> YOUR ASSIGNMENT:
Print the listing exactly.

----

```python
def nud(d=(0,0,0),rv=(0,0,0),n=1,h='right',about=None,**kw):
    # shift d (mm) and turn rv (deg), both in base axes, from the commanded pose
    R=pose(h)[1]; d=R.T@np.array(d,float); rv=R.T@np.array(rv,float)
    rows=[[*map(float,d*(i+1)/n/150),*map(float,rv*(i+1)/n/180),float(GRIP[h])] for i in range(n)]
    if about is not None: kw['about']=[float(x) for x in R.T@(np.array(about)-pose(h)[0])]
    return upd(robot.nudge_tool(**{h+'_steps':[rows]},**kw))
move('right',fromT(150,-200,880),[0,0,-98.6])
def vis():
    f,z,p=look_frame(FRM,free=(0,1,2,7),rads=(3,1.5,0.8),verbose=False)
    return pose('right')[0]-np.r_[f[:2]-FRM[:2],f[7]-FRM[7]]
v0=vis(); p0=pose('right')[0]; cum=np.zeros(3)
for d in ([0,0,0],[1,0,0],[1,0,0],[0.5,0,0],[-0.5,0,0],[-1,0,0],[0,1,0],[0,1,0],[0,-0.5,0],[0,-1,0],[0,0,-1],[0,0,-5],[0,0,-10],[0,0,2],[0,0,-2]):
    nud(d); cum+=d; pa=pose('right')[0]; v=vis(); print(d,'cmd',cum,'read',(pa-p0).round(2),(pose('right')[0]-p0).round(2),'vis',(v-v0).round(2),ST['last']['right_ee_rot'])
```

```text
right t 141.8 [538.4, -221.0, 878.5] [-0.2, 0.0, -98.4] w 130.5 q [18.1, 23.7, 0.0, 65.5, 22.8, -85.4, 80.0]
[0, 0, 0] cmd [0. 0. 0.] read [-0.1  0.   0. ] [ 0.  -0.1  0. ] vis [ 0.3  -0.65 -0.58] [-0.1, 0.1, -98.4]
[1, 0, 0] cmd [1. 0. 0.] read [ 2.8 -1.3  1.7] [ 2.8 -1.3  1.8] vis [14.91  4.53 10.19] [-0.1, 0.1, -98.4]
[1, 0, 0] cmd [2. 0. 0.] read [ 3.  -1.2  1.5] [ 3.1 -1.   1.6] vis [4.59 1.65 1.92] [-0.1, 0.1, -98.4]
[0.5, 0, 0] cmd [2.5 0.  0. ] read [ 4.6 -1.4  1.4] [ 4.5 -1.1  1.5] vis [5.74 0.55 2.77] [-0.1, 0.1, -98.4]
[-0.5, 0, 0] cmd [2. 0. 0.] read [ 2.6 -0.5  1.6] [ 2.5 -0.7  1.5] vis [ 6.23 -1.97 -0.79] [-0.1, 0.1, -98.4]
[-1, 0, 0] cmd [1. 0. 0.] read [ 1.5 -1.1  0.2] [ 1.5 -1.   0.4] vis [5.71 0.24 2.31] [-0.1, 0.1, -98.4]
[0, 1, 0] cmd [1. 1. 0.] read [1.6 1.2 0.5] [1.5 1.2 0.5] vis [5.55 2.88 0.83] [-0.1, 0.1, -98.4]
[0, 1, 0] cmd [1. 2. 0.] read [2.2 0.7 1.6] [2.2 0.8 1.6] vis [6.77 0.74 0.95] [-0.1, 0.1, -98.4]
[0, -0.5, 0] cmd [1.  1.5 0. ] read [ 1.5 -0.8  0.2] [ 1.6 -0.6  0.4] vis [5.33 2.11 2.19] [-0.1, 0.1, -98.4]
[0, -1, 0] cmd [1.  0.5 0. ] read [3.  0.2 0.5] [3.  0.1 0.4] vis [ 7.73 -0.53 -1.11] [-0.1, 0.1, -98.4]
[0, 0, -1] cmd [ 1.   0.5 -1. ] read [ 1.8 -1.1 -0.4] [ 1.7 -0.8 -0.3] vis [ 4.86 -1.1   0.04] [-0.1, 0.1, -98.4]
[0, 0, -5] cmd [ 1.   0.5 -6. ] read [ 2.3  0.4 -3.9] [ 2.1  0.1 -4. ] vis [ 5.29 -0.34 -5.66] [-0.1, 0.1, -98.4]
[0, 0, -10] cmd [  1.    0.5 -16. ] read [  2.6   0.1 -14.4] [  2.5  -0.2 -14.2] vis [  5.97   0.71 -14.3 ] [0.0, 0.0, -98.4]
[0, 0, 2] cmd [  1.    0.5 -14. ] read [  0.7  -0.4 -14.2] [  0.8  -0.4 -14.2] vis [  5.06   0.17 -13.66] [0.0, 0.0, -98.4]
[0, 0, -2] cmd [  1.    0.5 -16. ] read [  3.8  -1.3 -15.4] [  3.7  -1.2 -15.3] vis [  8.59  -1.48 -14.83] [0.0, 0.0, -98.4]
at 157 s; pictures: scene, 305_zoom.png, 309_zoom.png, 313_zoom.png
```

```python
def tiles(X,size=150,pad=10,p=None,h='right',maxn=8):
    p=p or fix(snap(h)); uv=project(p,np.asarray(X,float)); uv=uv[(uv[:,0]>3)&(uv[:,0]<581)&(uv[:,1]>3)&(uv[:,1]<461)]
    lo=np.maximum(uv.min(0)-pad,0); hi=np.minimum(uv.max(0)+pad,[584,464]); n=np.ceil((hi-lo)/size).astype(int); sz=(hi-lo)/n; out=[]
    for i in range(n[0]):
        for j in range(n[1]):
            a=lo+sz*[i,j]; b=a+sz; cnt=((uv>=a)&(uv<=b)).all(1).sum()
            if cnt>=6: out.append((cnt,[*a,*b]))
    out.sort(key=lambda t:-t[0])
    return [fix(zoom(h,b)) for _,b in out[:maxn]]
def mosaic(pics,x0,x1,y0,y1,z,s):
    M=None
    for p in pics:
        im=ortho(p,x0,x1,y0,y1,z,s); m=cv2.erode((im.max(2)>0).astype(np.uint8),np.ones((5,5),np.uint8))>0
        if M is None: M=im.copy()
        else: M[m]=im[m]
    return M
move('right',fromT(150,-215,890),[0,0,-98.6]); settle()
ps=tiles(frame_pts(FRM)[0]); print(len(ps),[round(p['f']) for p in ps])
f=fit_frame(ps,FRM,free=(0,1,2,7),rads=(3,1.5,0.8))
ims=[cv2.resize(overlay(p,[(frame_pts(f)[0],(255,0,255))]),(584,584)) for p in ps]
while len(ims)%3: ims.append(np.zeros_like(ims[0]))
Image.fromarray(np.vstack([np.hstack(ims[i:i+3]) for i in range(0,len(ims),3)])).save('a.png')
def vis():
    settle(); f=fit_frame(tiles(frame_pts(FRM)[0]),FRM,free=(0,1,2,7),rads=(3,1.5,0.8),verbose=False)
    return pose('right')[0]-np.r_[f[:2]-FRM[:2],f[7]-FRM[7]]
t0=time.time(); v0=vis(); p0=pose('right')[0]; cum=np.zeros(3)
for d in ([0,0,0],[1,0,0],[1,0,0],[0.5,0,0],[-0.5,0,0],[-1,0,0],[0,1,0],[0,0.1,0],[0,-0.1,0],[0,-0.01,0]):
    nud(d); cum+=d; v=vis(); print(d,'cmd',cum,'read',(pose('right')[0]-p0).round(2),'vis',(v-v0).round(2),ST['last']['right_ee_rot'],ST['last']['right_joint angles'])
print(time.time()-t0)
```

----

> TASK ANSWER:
```python
def nud(d=(0,0,0),rv=(0,0,0),n=1,h='right',about=None,**kw):
    # shift d (mm) and turn rv (deg), both in base axes, from the commanded pose
    R=pose(h)[1]; d=R.T@np.array(d,float); rv=R.T@np.array(rv,float)
    rows=[[*map(float,d*(i+1)/n/150),*map(float,rv*(i+1)/n/180),float(GRIP[h])] for i in range(n)]
    if about is not None: kw['about']=[float(x) for x in R.T@(np.array(about)-pose(h)[0])]
    return upd(robot.nudge_tool(**{h+'_steps':[rows]},**kw))
move('right',fromT(150,-200,880),[0,0,-98.6])
def vis():
    f,z,p=look_frame(FRM,free=(0,1,2,7),rads=(3,1.5,0.8),verbose=False)
    return pose('right')[0]-np.r_[f[:2]-FRM[:2],f[7]-FRM[7]]
v0=vis(); p0=pose('right')[0]; cum=np.zeros(3)
for d in ([0,0,0],[1,0,0],[1,0,0],[0.5,0,0],[-0.5,0,0],[-1,0,0],[0,1,0],[0,1,0],[0,-0.5,0],[0,-1,0],[0,0,-1],[0,0,-5],[0,0,-10],[0,0,2],[0,0,-2]):
    nud(d); cum+=d; pa=pose('right')[0]; v=vis(); print(d,'cmd',cum,'read',(pa-p0).round(2),(pose('right')[0]-p0).round(2),'vis',(v-v0).round(2),ST['last']['right_ee_rot'])
```

```text
right t 141.8 [538.4, -221.0, 878.5] [-0.2, 0.0, -98.4] w 130.5 q [18.1, 23.7, 0.0, 65.5, 22.8, -85.4, 80.0]
[0, 0, 0] cmd [0. 0. 0.] read [-0.1  0.   0. ] [ 0.  -0.1  0. ] vis [ 0.3  -0.65 -0.58] [-0.1, 0.1, -98.4]
[1, 0, 0] cmd [1. 0. 0.] read [ 2.8 -1.3  1.7] [ 2.8 -1.3  1.8] vis [14.91  4.53 10.19] [-0.1, 0.1, -98.4]
[1, 0, 0] cmd [2. 0. 0.] read [ 3.  -1.2  1.5] [ 3.1 -1.   1.6] vis [4.59 1.65 1.92] [-0.1, 0.1, -98.4]
[0.5, 0, 0] cmd [2.5 0.  0. ] read [ 4.6 -1.4  1.4] [ 4.5 -1.1  1.5] vis [5.74 0.55 2.77] [-0.1, 0.1, -98.4]
[-0.5, 0, 0] cmd [2. 0. 0.] read [ 2.6 -0.5  1.6] [ 2.5 -0.7  1.5] vis [ 6.23 -1.97 -0.79] [-0.1, 0.1, -98.4]
[-1, 0, 0] cmd [1. 0. 0.] read [ 1.5 -1.1  0.2] [ 1.5 -1.   0.4] vis [5.71 0.24 2.31] [-0.1, 0.1, -98.4]
[0, 1, 0] cmd [1. 1. 0.] read [1.6 1.2 0.5] [1.5 1.2 0.5] vis [5.55 2.88 0.83] [-0.1, 0.1, -98.4]
[0, 1, 0] cmd [1. 2. 0.] read [2.2 0.7 1.6] [2.2 0.8 1.6] vis [6.77 0.74 0.95] [-0.1, 0.1, -98.4]
[0, -0.5, 0] cmd [1.  1.5 0. ] read [ 1.5 -0.8  0.2] [ 1.6 -0.6  0.4] vis [5.33 2.11 2.19] [-0.1, 0.1, -98.4]
[0, -1, 0] cmd [1.  0.5 0. ] read [3.  0.2 0.5] [3.  0.1 0.4] vis [ 7.73 -0.53 -1.11] [-0.1, 0.1, -98.4]
[0, 0, -1] cmd [ 1.   0.5 -1. ] read [ 1.8 -1.1 -0.4] [ 1.7 -0.8 -0.3] vis [ 4.86 -1.1   0.04] [-0.1, 0.1, -98.4]
[0, 0, -5] cmd [ 1.   0.5 -6. ] read [ 2.3  0.4 -3.9] [ 2.1  0.1 -4. ] vis [ 5.29 -0.34 -5.66] [-0.1, 0.1, -98.4]
[0, 0, -10] cmd [  1.    0.5 -16. ] read [  2.6   0.1 -14.4] [  2.5  -0.2 -14.2] vis [  5.97   0.71 -14.3 ] [0.0, 0.0, -98.4]
[0, 0, 2] cmd [  1.    0.5 -14. ] read [  0.7  -0.4 -14.2] [  0.8  -0.4 -14.2] vis [  5.06   0.17 -13.66] [0.0, 0.0, -98.4]
[0, 0, -2] cmd [  1.    0.5 -16. ] read [  3.8  -1.3 -15.4] [  3.7  -1.2 -15.3] vis [  8.59  -1.48 -14.83] [0.0, 0.0, -98.4]
at 157 s; pictures: scene, 305_zoom.png, 309_zoom.png, 313_zoom.png
```

```python
def tiles(X,size=150,pad=10,p=None,h='right',maxn=8):
    p=p or fix(snap(h)); uv=project(p,np.asarray(X,float)); uv=uv[(uv[:,0]>3)&(uv[:,0]<581)&(uv[:,1]>3)&(uv[:,1]<461)]
    lo=np.maximum(uv.min(0)-pad,0); hi=np.minimum(uv.max(0)+pad,[584,464]); n=np.ceil((hi-lo)/size).astype(int); sz=(hi-lo)/n; out=[]
    for i in range(n[0]):
        for j in range(n[1]):
            a=lo+sz*[i,j]; b=a+sz; cnt=((uv>=a)&(uv<=b)).all(1).sum()
            if cnt>=6: out.append((cnt,[*a,*b]))
    out.sort(key=lambda t:-t[0])
    return [fix(zoom(h,b)) for _,b in out[:maxn]]
def mosaic(pics,x0,x1,y0,y1,z,s):
    M=None
    for p in pics:
        im=ortho(p,x0,x1,y0,y1,z,s); m=cv2.erode((im.max(2)>0).astype(np.uint8),np.ones((5,5),np.uint8))>0
        if M is None: M=im.copy()
        else: M[m]=im[m]
    return M
move('right',fromT(150,-215,890),[0,0,-98.6]); settle()
ps=tiles(frame_pts(FRM)[0]); print(len(ps),[round(p['f']) for p in ps])
f=fit_frame(ps,FRM,free=(0,1,2,7),rads=(3,1.5,0.8))
ims=[cv2.resize(overlay(p,[(frame_pts(f)[0],(255,0,255))]),(584,584)) for p in ps]
while len(ims)%3: ims.append(np.zeros_like(ims[0]))
Image.fromarray(np.vstack([np.hstack(ims[i:i+3]) for i in range(0,len(ims),3)])).save('a.png')
def vis():
    settle(); f=fit_frame(tiles(frame_pts(FRM)[0]),FRM,free=(0,1,2,7),rads=(3,1.5,0.8),verbose=False)
    return pose('right')[0]-np.r_[f[:2]-FRM[:2],f[7]-FRM[7]]
t0=time.time(); v0=vis(); p0=pose('right')[0]; cum=np.zeros(3)
for d in ([0,0,0],[1,0,0],[1,0,0],[0.5,0,0],[-0.5,0,0],[-1,0,0],[0,1,0],[0,0.1,0],[0,-0.1,0],[0,-0.01,0]):
    nud(d); cum+=d; v=vis(); print(d,'cmd',cum,'read',(pose('right')[0]-p0).round(2),'vis',(v-v0).round(2),ST['last']['right_ee_rot'],ST['last']['right_joint angles'])
print(time.time()-t0)
```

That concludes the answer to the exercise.